With the aim of further strengthening this immune response artificially, scientists have worked with a glycolipid known as the alfa-galactosylceramide, extracted from an isolated molecule found in the marine sponges Agelas mauritianus. Glycolipids join onto receptors and trigger an immunological response, although therapeutical results in clinical trials have not been positive enough. The glycolipid is too powerful and activates white blood cells at a frenetic pace, causing an uncontrollable storm of cytokines. Although this does not affect the health of patients, neither does it reveal a suitable amount of antitumour activity or therapeutic effects.

Researchers at the UAB Institute of Biotechnology and Biomedicine, led by lecturer Raúl Castaño, in collaboration with Amadeu Llebaria, research at the CSIC Institute of Advanced Chemistry, and with the participation of scientists from the Carlos III Health Institute, the University of Southern California and the La Jolla Institute for Allergy and Immunology, have designed and synthesised a molecule resembling the alfa-galactosylceramide, but with minor changes in its structure which modify its behaviour.

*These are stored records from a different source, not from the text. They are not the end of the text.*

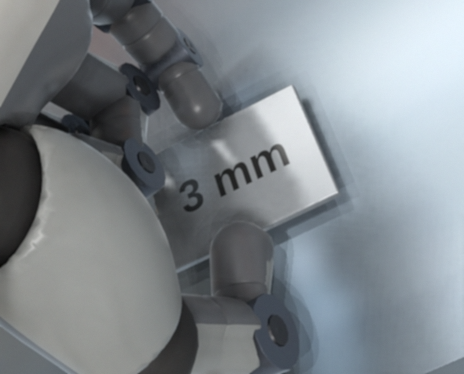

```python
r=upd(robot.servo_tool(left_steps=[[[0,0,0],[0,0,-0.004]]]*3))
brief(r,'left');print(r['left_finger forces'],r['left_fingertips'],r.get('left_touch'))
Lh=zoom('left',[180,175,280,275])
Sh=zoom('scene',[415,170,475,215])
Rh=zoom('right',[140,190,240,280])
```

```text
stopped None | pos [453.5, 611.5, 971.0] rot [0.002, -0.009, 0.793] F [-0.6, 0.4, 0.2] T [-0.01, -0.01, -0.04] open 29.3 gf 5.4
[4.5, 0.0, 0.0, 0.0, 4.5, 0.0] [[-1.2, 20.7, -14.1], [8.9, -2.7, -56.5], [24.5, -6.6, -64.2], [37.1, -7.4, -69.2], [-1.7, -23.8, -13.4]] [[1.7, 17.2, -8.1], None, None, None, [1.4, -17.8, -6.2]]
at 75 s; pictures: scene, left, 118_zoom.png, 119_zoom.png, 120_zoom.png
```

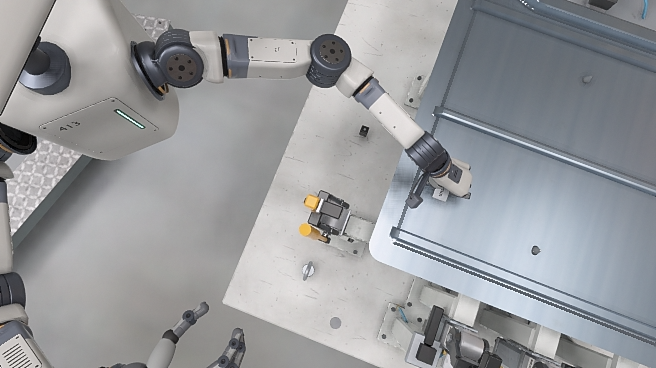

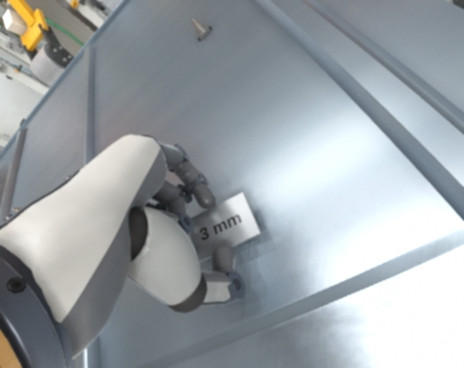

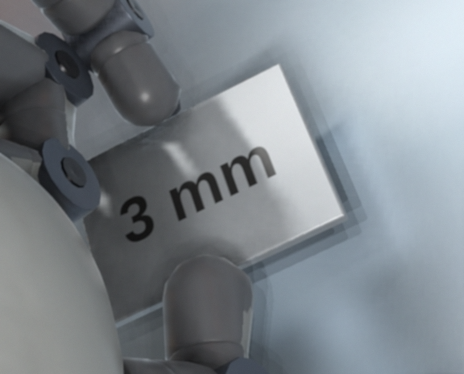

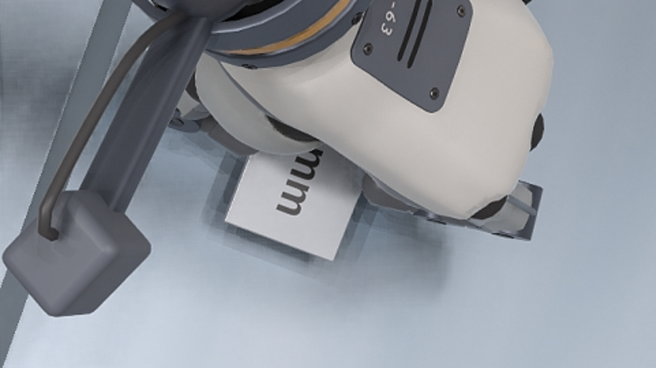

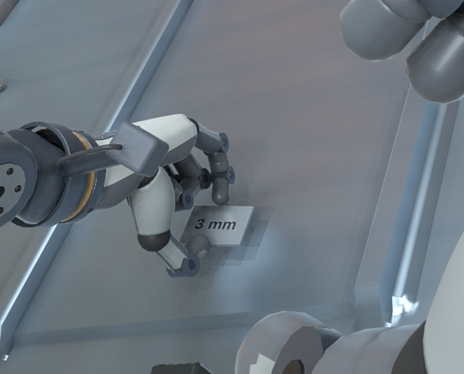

The molecule, named HS44, attaches well to the iNKT lymphocyte receptors, but has a faster dissociation. This reduces its strength and allows its activation of the immunological response to be more efficient and controlled. The new HS44 molecule was tested in mice after transferring an aggressive melanoma which produces metastasis in the lungs, a model for the study of human cancer. The results were conclusive: the molecule inhibits lung metastasis. It additionally reduces the possibility of stimulating a potentially harmful self immune response in the organism and, depending on administration, can trigger an adequate immune response to the treatment of microbial infections as an adjuvant vaccine.